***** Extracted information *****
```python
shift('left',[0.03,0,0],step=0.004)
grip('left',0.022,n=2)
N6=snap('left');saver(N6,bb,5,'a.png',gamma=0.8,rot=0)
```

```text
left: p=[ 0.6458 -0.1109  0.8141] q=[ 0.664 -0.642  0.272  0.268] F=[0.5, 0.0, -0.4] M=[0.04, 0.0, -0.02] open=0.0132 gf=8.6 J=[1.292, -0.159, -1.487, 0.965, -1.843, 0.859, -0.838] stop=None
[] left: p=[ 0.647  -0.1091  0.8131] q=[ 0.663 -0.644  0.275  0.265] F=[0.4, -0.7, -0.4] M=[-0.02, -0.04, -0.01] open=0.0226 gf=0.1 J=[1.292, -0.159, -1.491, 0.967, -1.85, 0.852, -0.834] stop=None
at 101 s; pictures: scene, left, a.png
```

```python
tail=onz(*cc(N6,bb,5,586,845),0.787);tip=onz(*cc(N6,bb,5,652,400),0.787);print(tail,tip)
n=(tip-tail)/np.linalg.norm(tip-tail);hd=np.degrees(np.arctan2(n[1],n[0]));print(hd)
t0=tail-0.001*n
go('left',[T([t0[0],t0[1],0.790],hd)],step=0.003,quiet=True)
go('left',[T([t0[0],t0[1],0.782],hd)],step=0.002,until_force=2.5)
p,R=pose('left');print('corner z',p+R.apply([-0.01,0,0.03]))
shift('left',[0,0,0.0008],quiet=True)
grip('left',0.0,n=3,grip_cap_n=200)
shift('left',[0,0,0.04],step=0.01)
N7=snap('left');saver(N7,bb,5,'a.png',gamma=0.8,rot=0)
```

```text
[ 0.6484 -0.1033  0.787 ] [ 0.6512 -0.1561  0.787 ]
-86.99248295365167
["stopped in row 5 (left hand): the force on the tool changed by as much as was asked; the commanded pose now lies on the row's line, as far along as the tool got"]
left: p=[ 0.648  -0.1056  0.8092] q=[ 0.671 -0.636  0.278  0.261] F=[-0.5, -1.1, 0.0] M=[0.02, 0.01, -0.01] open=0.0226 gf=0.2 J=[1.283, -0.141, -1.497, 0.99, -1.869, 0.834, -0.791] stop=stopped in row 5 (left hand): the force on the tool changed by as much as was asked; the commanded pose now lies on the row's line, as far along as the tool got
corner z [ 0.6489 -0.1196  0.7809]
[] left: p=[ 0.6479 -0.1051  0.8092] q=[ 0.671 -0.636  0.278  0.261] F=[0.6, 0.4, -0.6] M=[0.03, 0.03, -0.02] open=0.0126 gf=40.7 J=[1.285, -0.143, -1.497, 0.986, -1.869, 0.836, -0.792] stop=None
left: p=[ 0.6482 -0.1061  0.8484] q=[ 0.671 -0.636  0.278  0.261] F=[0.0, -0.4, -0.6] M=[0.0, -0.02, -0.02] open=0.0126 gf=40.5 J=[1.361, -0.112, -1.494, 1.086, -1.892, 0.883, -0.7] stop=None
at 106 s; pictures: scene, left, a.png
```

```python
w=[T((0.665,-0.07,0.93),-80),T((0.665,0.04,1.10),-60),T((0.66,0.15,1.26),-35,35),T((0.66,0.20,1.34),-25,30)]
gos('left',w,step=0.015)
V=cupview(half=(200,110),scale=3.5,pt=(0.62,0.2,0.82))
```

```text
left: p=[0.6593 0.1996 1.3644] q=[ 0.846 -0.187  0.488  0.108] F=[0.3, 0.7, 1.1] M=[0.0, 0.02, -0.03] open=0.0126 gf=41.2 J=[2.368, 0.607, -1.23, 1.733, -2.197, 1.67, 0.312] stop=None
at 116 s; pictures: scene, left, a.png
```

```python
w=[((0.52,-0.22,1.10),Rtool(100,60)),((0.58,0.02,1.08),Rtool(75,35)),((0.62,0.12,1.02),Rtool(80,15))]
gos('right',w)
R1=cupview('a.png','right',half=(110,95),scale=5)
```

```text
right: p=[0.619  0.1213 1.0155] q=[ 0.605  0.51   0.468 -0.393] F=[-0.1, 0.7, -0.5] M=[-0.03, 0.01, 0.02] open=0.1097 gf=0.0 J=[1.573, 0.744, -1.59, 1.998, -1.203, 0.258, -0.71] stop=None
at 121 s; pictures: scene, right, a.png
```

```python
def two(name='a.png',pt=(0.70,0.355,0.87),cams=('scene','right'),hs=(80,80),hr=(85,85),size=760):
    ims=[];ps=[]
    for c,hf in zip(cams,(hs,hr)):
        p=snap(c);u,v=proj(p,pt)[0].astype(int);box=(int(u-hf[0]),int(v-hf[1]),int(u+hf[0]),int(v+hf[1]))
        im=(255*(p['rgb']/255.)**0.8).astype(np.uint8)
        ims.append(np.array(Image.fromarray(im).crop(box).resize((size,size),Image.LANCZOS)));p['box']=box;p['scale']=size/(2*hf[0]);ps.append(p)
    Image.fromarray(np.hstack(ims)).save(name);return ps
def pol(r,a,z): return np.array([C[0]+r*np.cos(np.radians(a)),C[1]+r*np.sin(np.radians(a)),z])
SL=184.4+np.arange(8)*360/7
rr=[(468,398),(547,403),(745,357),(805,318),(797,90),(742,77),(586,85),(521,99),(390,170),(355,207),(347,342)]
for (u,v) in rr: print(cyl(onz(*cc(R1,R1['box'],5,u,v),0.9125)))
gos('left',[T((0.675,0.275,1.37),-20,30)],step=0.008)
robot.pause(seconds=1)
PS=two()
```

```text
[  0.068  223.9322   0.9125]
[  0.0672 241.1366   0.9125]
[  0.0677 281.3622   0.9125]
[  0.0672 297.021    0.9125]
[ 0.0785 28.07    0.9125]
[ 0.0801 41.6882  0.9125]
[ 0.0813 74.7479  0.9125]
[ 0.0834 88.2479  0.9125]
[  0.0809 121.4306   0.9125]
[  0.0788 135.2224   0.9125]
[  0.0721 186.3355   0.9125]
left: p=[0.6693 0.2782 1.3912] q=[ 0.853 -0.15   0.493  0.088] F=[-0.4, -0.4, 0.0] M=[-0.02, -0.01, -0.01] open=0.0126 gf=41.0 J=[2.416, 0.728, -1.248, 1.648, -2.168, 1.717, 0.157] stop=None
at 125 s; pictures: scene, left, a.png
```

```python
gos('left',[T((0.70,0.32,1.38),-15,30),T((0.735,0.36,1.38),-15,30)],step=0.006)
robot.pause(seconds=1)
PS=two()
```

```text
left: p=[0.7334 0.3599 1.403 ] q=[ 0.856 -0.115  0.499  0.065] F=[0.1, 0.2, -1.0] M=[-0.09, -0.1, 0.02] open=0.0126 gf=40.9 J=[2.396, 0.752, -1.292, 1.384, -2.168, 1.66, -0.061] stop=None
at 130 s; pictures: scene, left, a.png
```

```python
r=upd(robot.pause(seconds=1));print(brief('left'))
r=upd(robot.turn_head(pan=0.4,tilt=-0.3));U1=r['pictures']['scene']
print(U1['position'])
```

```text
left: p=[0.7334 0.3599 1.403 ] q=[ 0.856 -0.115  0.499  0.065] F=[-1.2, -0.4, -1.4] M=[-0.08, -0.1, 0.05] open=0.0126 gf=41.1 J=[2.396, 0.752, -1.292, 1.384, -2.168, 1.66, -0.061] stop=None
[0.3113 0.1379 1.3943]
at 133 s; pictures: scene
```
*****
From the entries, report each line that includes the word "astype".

        p=snap(c);u,v=proj(p,pt)[0].astype(int);box=(int(u-hf[0]),int(v-hf[1]),int(u+hf[0]),int(v+hf[1]))
        im=(255*(p['rgb']/255.)**0.8).astype(np.uint8)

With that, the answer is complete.